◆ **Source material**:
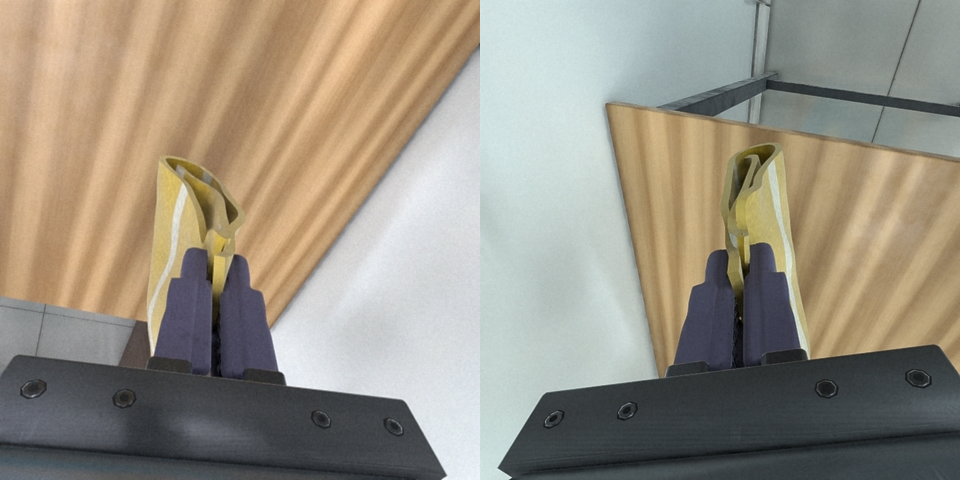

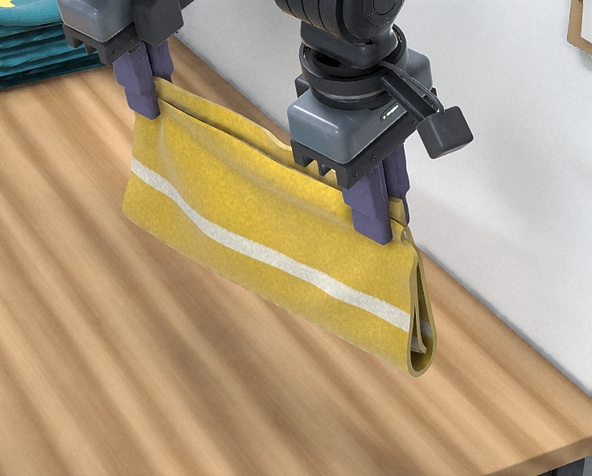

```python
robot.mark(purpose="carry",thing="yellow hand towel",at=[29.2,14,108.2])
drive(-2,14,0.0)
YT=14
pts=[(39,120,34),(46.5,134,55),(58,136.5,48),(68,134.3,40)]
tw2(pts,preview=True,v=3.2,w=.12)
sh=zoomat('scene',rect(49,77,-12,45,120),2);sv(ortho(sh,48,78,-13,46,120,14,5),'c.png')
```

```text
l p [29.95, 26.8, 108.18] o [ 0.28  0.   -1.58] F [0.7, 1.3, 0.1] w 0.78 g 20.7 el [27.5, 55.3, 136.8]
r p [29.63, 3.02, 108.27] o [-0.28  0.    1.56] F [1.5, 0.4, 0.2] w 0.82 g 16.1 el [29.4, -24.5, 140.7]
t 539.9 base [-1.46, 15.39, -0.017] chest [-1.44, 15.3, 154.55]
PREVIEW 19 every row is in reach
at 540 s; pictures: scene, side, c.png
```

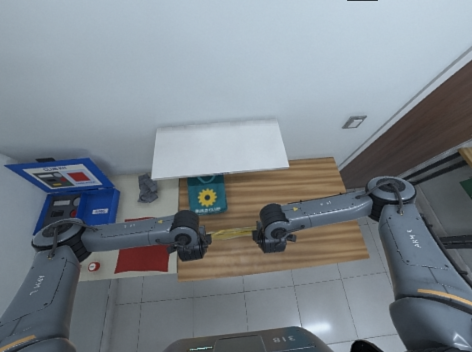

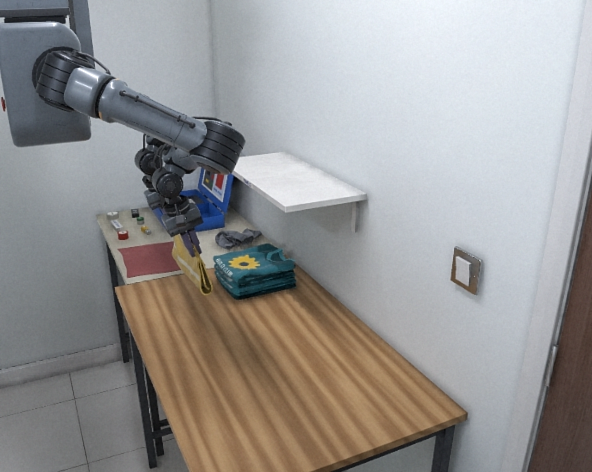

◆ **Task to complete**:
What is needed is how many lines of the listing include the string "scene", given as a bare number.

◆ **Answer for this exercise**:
2